Não acho que software livre seja coisa de comunista, anarquista ou socialista, e posso explicar porque. Como também não acho que esse tipo de ideia seja propagada de forma inocente, como sendo apenas fruto de ignorância histórica, acho que existe uma intenção de desqualificar o movimento, como se ao chamá-lo de “coisa de comunista” o colocasse num patamar de clubinho de esquerda ou alguma outra qualificação que tem a intenção de ser difamatória. Não acho que o movimento software livre seja comunista, porque classificá-lo assim é encerrá-lo numa coisa menor, é homogeneizar um movimento que possui tantos ativistas e atividades diferentes que não apenas estas relacionadas à defesa do comunismo. Ele não é coisa de comunista porque na verdade ele é para todos, é um movimento onde cabem todos os tipos de correntes de pensamentos, mesmo as opostas. Há pessoas de esquerda no software livre assim como há pessoas de direita, e é essa diversidade que o tem tornado bem sucedido. O software livre é uma solução para toda a sociedade, não apenas para a esquerda comunista ou para qualquer outro grupo.

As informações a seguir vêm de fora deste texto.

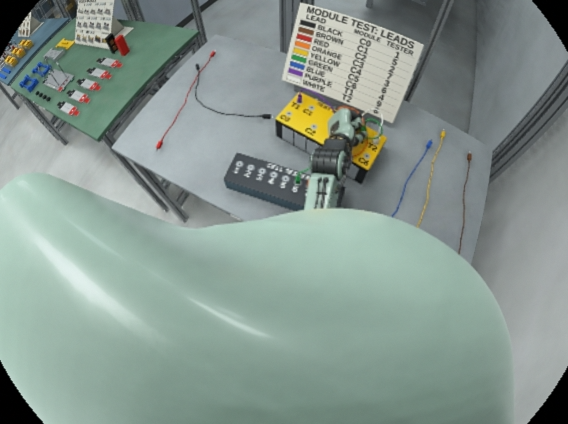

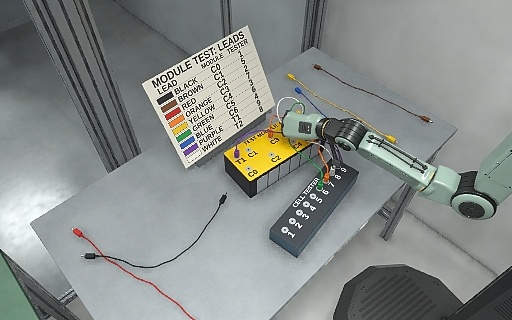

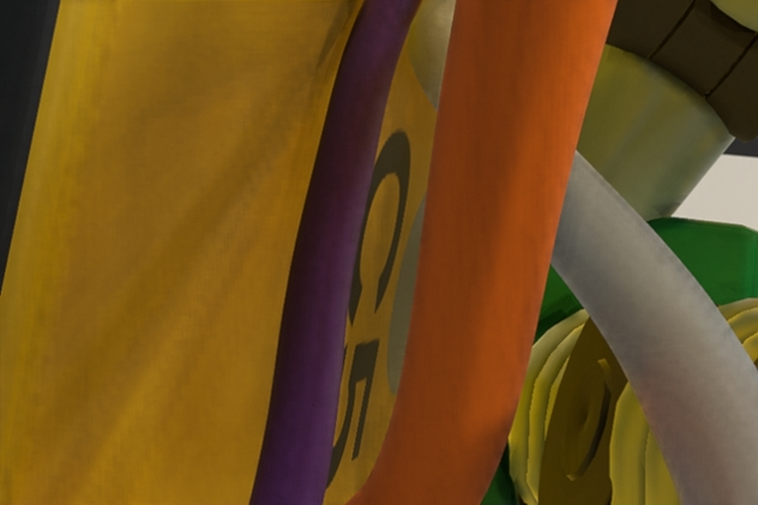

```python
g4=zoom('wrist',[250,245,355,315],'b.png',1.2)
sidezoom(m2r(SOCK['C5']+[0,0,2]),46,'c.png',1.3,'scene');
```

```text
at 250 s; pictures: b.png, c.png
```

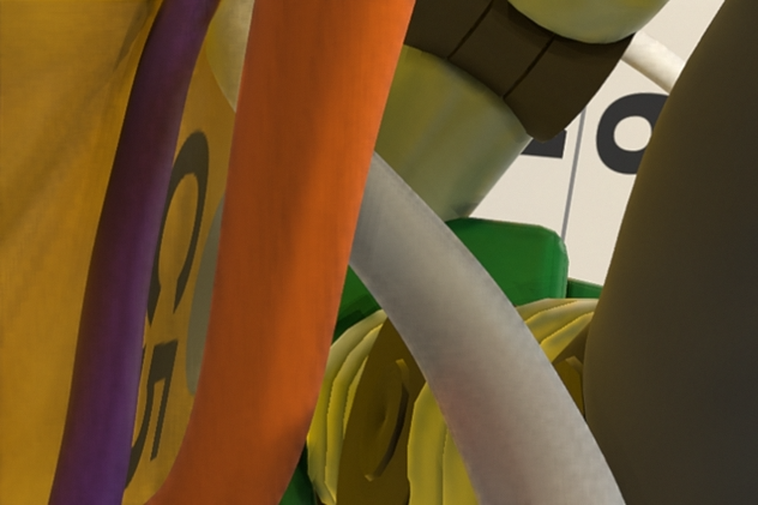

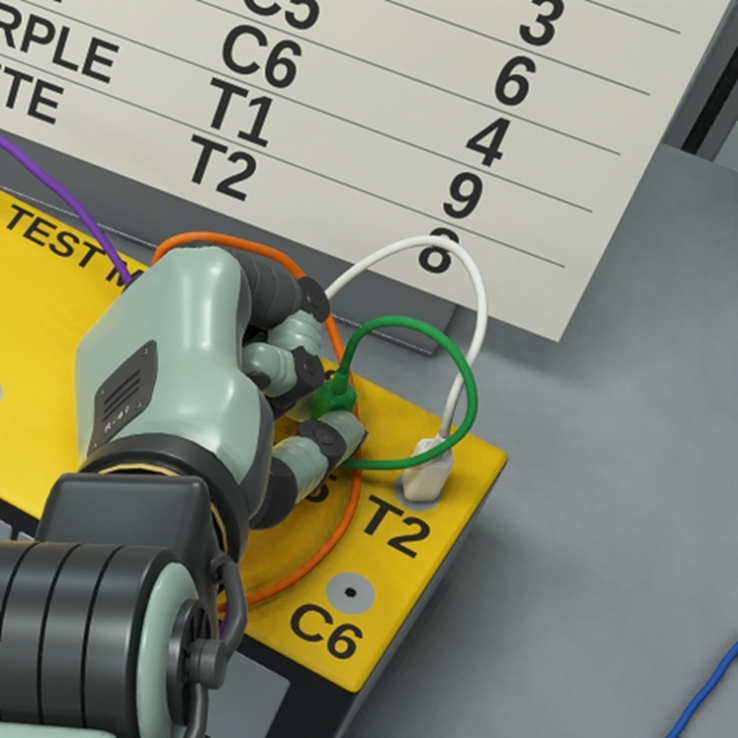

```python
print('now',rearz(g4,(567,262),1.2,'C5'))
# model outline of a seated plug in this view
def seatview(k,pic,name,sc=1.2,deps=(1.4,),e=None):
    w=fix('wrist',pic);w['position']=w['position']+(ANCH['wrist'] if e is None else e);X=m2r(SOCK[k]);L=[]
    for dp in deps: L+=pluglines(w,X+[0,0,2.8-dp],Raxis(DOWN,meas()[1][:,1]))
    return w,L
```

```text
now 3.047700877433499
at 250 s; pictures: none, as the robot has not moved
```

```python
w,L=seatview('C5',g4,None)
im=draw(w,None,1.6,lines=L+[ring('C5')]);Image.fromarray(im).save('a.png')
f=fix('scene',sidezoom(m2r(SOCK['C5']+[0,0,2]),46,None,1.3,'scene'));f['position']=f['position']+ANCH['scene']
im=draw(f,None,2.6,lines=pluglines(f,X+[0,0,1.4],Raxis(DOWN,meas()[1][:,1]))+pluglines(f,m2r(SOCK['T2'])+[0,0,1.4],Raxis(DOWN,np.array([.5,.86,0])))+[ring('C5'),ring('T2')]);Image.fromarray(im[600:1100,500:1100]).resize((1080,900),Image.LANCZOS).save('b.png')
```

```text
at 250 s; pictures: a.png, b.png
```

No começo dos anos 80, quando Richard Stallman anunciou ao mundo a sua ideia de criar um sistema operacional completamente livre, ou seja, passível de ser usado, estudado, alterado e compartilhado, sem que fosse necessário qualquer tipo de permissão prévia do detentor de copyright do software para isso; ele o fez porque acreditava que o conhecimento compartilhado é a chave para o desenvolvimento social,  e impedir que as pessoas possam fazer isso é uma autossabotagem, um tiro no pé:

Eu estou tentando mudar a forma como as pessoas abordam o conhecimento e a informação em geral. Eu acho que tentar se apropriar do conhecimento, tentar controlar se as pessoas estão autorizadas a usá-lo, ou tentar impedi-las de compartilhá-lo,  é sabotagem. É uma atividade que beneficia a pessoa que a faz às custas do empobrecimento de toda a sociedade. [Richard Stallman em entrevista à BYTE em 1986]

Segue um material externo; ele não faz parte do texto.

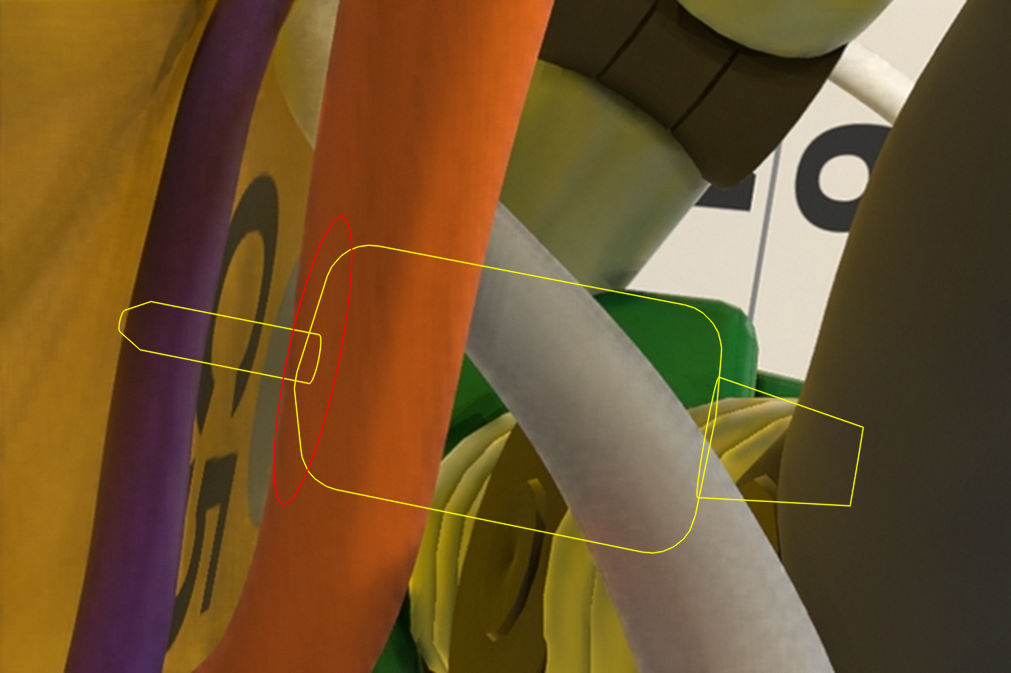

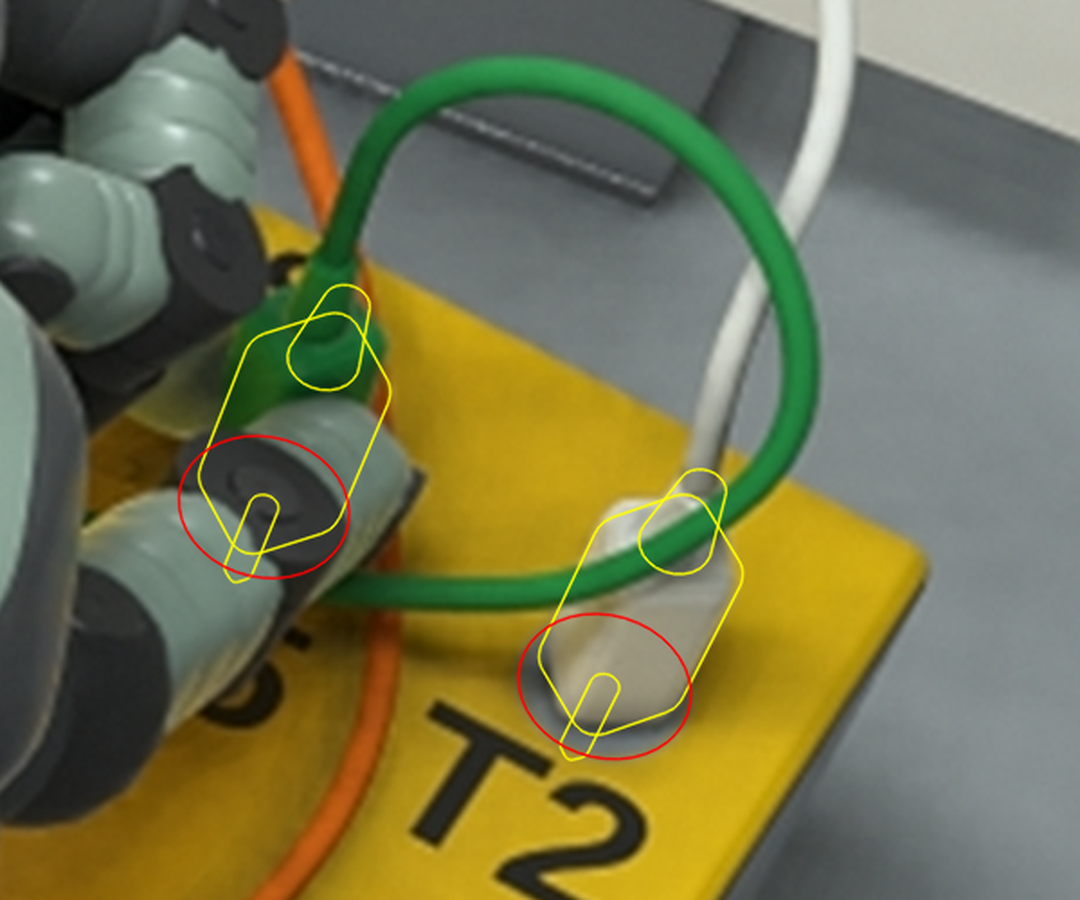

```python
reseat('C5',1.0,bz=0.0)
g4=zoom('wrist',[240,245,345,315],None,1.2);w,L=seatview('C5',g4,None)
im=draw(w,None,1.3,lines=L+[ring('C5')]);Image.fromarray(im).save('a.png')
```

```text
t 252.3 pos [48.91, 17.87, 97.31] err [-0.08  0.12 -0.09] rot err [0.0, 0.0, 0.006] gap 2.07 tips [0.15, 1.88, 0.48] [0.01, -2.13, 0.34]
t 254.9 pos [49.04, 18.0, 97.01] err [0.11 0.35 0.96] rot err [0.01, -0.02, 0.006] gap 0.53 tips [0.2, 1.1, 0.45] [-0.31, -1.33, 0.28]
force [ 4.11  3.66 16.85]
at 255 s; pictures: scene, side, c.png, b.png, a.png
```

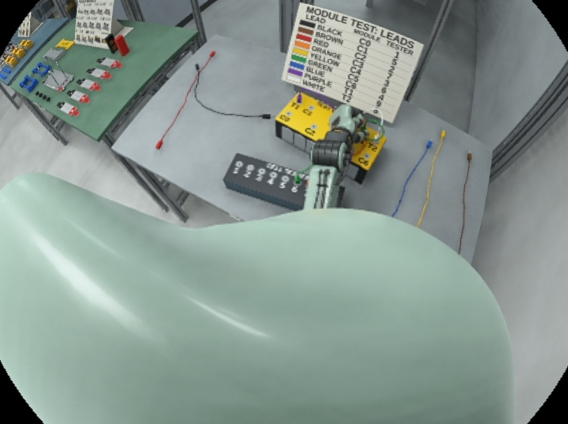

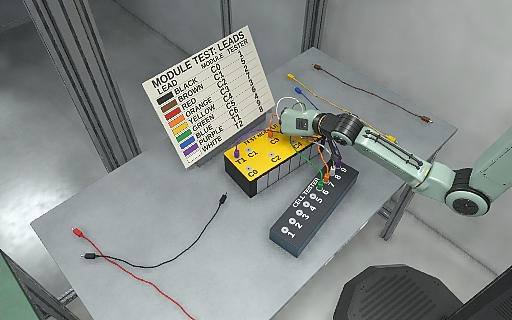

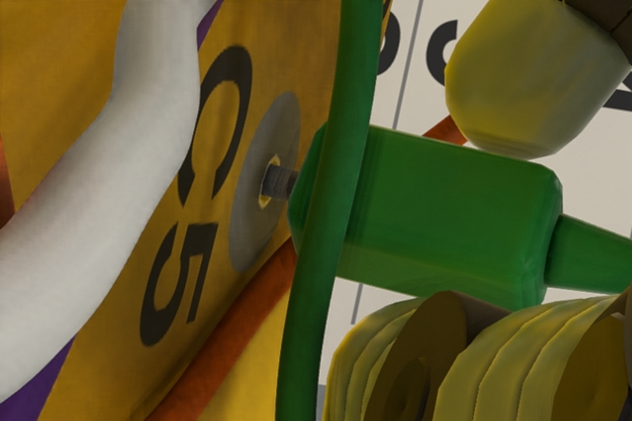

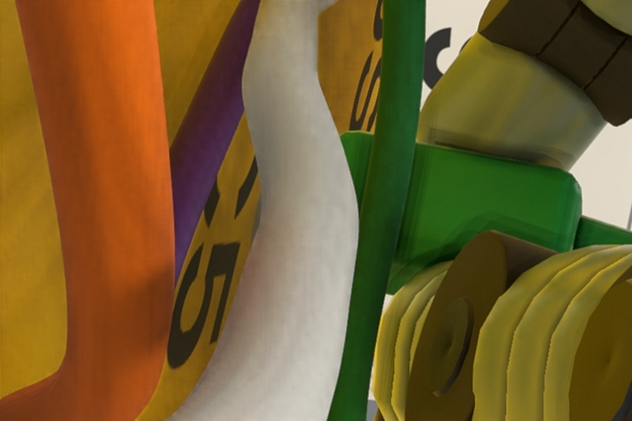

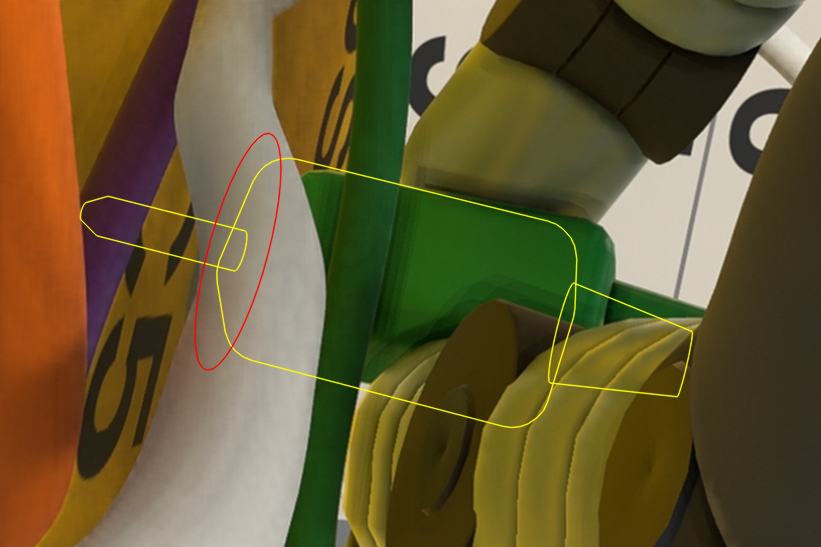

Richard Stallman não propôs o software livre porque queria abolir a propriedade privada, como o querem os comunistas. A sua intenção, como ele bem destacou acima, é aproveitar as possibilidades que as tecnologias digitais nos oferecem e, através delas, mudar a forma como estamos nos relacionando com o conhecimento. Em que isso tem a ver diretamente com o comunismo? A ideia central com a qual o software livre se relaciona não é a da gratuidade, mas a da liberdade de uso. Portanto, o software livre pode ser vendido, ou seja, alguém que produz determinado software pode vendê-lo do preço e da forma que quiser, isso é capitalismo básico. Não há no software livre a condenação da transformação do conhecimento [software, no caso] em produto e nem a condenação da ideia de se obter lucro com ele, desde que isso não  se torne um obstáculo para que o software seja compartilhado. Não importa se o software é comercial ou não, o que importa é que ele respeite as liberdades essenciais dos seus usuários.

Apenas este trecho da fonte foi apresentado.